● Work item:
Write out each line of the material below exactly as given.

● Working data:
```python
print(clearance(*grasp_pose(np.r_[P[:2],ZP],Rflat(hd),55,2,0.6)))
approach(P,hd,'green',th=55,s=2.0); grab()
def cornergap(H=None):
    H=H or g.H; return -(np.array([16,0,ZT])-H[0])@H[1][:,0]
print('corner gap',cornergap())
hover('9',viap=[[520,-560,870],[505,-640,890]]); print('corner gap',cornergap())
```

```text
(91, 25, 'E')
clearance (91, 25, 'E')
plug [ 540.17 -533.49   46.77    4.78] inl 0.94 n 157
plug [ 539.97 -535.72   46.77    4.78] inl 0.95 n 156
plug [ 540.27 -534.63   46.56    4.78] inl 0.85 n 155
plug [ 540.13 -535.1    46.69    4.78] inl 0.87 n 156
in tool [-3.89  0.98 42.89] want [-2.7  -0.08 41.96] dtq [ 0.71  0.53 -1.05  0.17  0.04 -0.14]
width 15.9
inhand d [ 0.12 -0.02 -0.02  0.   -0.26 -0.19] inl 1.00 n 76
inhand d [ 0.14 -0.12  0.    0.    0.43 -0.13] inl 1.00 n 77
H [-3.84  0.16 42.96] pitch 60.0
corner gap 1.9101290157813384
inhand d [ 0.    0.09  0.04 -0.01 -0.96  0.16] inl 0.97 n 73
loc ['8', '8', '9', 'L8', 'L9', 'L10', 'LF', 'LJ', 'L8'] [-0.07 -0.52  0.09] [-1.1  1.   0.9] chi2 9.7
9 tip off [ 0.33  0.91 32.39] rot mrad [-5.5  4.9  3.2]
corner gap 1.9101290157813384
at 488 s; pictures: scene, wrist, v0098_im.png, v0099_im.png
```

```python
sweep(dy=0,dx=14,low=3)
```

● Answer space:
```python
print(clearance(*grasp_pose(np.r_[P[:2],ZP],Rflat(hd),55,2,0.6)))
approach(P,hd,'green',th=55,s=2.0); grab()
def cornergap(H=None):
    H=H or g.H; return -(np.array([16,0,ZT])-H[0])@H[1][:,0]
print('corner gap',cornergap())
hover('9',viap=[[520,-560,870],[505,-640,890]]); print('corner gap',cornergap())
```

```text
(91, 25, 'E')
clearance (91, 25, 'E')
plug [ 540.17 -533.49   46.77    4.78] inl 0.94 n 157
plug [ 539.97 -535.72   46.77    4.78] inl 0.95 n 156
plug [ 540.27 -534.63   46.56    4.78] inl 0.85 n 155
plug [ 540.13 -535.1    46.69    4.78] inl 0.87 n 156
in tool [-3.89  0.98 42.89] want [-2.7  -0.08 41.96] dtq [ 0.71  0.53 -1.05  0.17  0.04 -0.14]
width 15.9
inhand d [ 0.12 -0.02 -0.02  0.   -0.26 -0.19] inl 1.00 n 76
inhand d [ 0.14 -0.12  0.    0.    0.43 -0.13] inl 1.00 n 77
H [-3.84  0.16 42.96] pitch 60.0
corner gap 1.9101290157813384
inhand d [ 0.    0.09  0.04 -0.01 -0.96  0.16] inl 0.97 n 73
loc ['8', '8', '9', 'L8', 'L9', 'L10', 'LF', 'LJ', 'L8'] [-0.07 -0.52  0.09] [-1.1  1.   0.9] chi2 9.7
9 tip off [ 0.33  0.91 32.39] rot mrad [-5.5  4.9  3.2]
corner gap 1.9101290157813384
at 488 s; pictures: scene, wrist, v0098_im.png, v0099_im.png
```

```python
sweep(dy=0,dx=14,low=3)
```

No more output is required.